Eve has had many scaling problems largely because it's difficult to write high-performance game servers in Python.

first of all: 19 hours ago, and the repository is still online?

second: I think it should be pretty easy to decompile .pyc files yourself. An other way would be to provide a decompile script. There are allways possibilities to decompile something.

Right, but putting a generic Python decompile script on github would be legal. Uploading CCP's copyrighted code is not.

This is one of the rare cases in which DMCA request makes perfect sense.

While not hard, it is not super-easy either, they are encrypted etc. Anyone with a bit of knowledge about python and debugging a Windows application and a few hours can do it.

You can't decompile a program if you don't have a copy of said program.

However, when the decompiled sources are uploaded to a public server, nobody needs the original program, to use it.

Never noticed the Github 404 page until now. Clever.

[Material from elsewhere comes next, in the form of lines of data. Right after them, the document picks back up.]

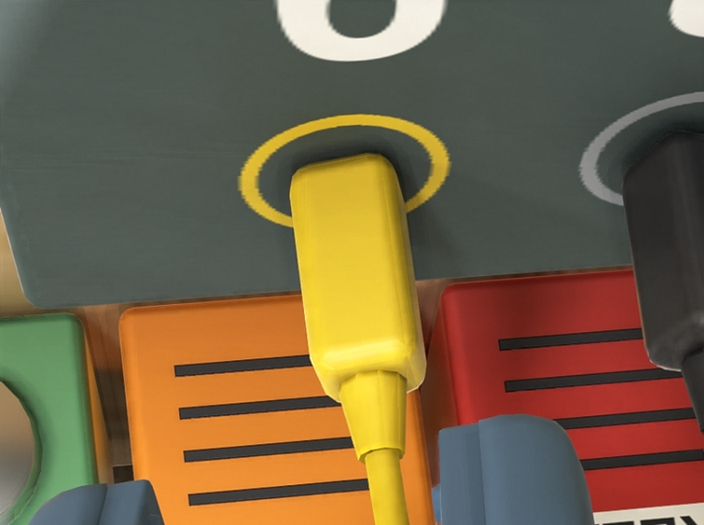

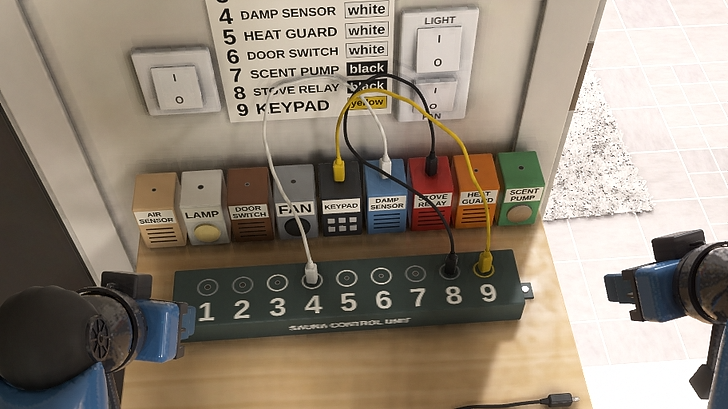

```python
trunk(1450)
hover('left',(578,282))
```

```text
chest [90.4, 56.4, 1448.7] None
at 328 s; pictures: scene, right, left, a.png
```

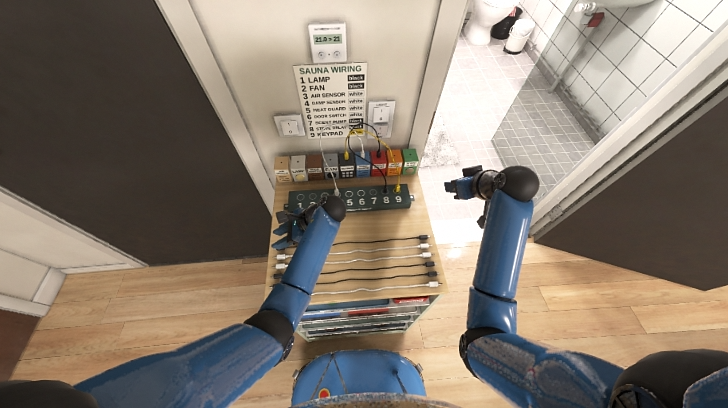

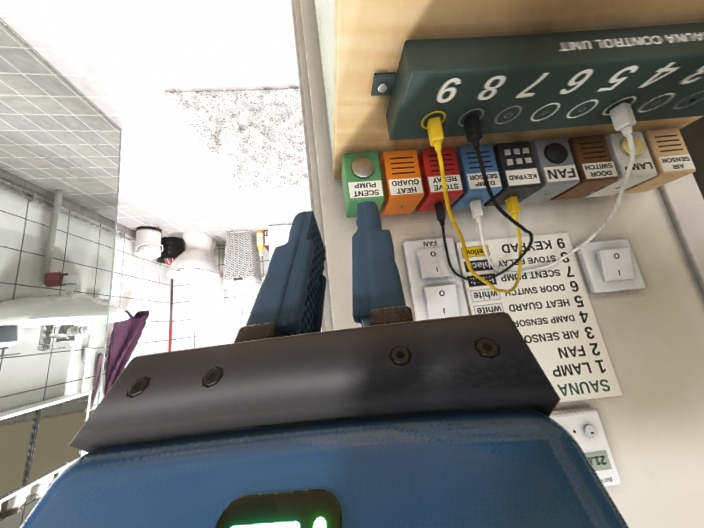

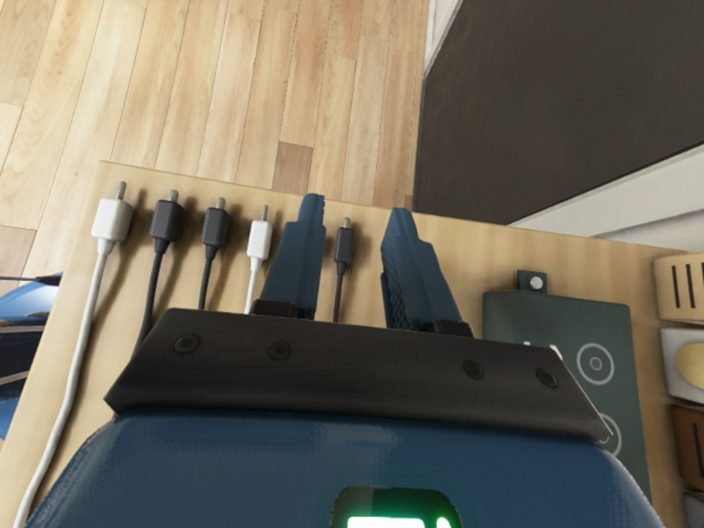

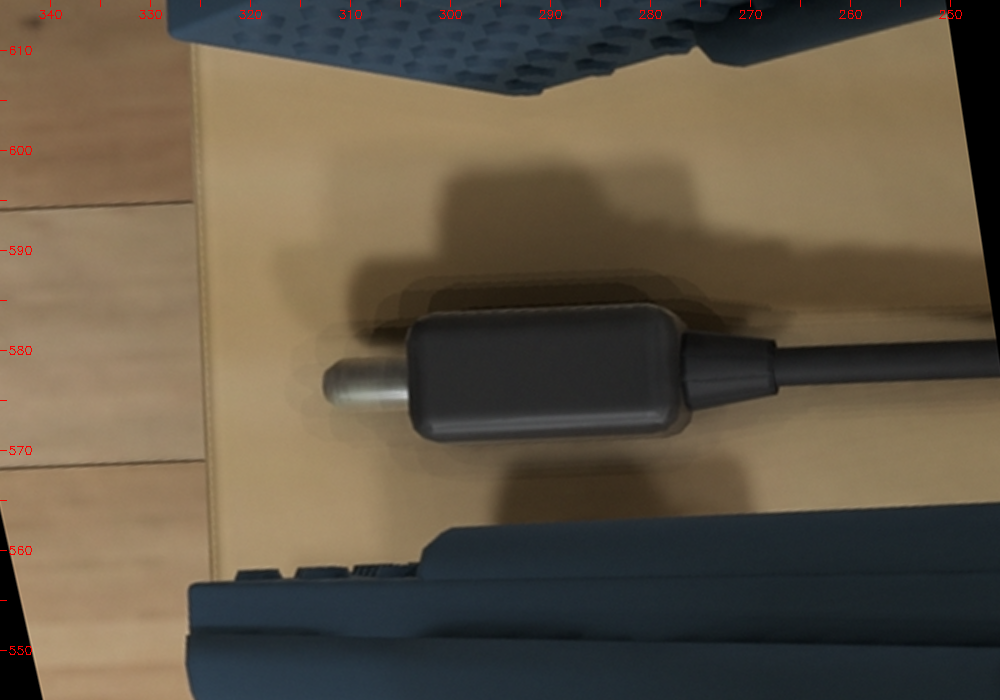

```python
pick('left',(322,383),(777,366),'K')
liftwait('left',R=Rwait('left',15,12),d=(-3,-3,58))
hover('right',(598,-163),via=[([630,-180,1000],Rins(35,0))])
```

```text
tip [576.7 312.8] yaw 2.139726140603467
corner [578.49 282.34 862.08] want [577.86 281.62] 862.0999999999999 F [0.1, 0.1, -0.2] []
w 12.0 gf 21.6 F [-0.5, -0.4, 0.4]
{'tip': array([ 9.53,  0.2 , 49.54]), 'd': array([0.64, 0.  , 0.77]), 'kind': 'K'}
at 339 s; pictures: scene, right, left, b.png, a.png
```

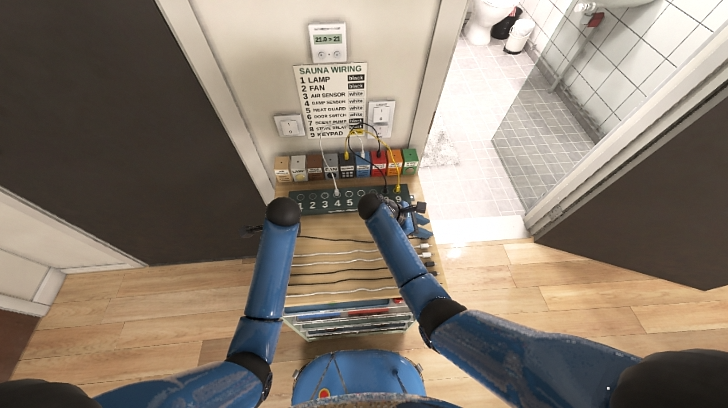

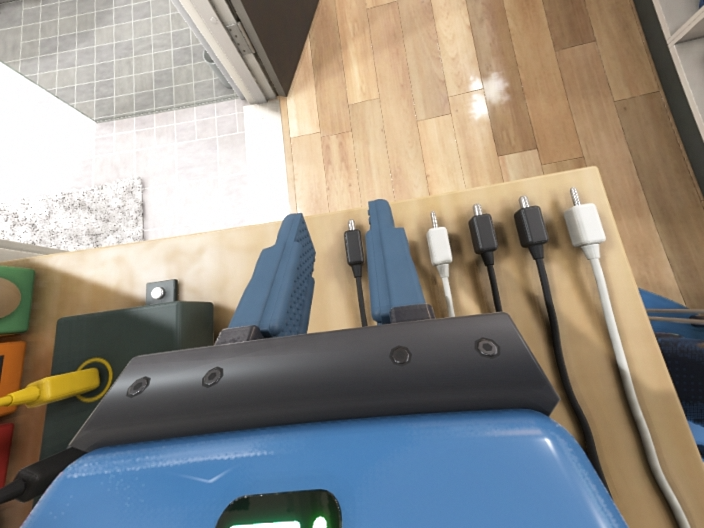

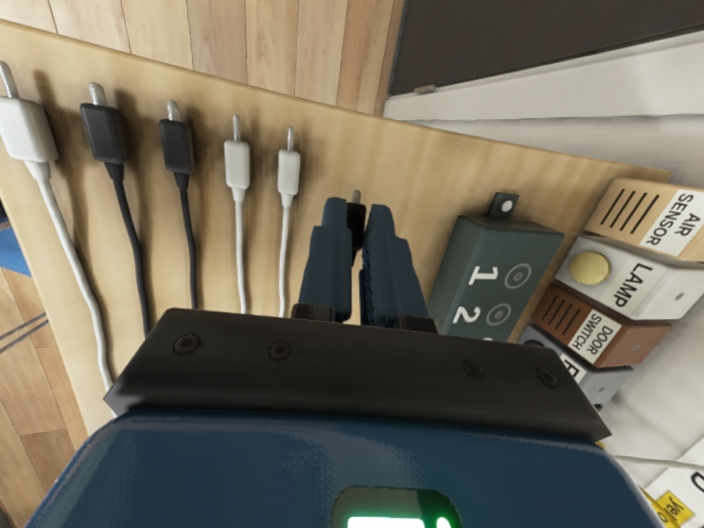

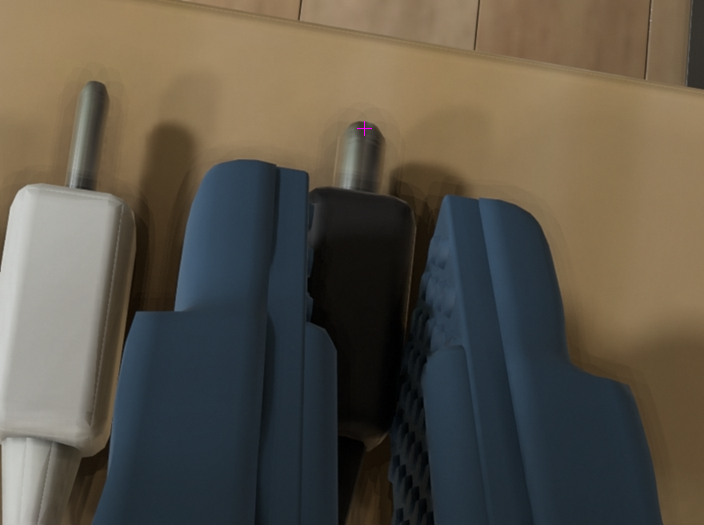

That's dumb, why do they care so much about copyright? I was going to re-new my subscription but I'm not sure I will. Are there any good open source space games that accept donations?

I advocate for a lot of intellectual and software freedoms, but abolishing copyright and all intellectual property concerns (of which this one is entirely valid) seems a bit ludicrous.

Why does it seem ludicrous? Copyright and "intellectual property" have created more problems than they have solved.

You should've known what you were getting into when you originally subscribed. The game has always been closed-source, and pay-to-play (even if you use PLEX, someone is paying).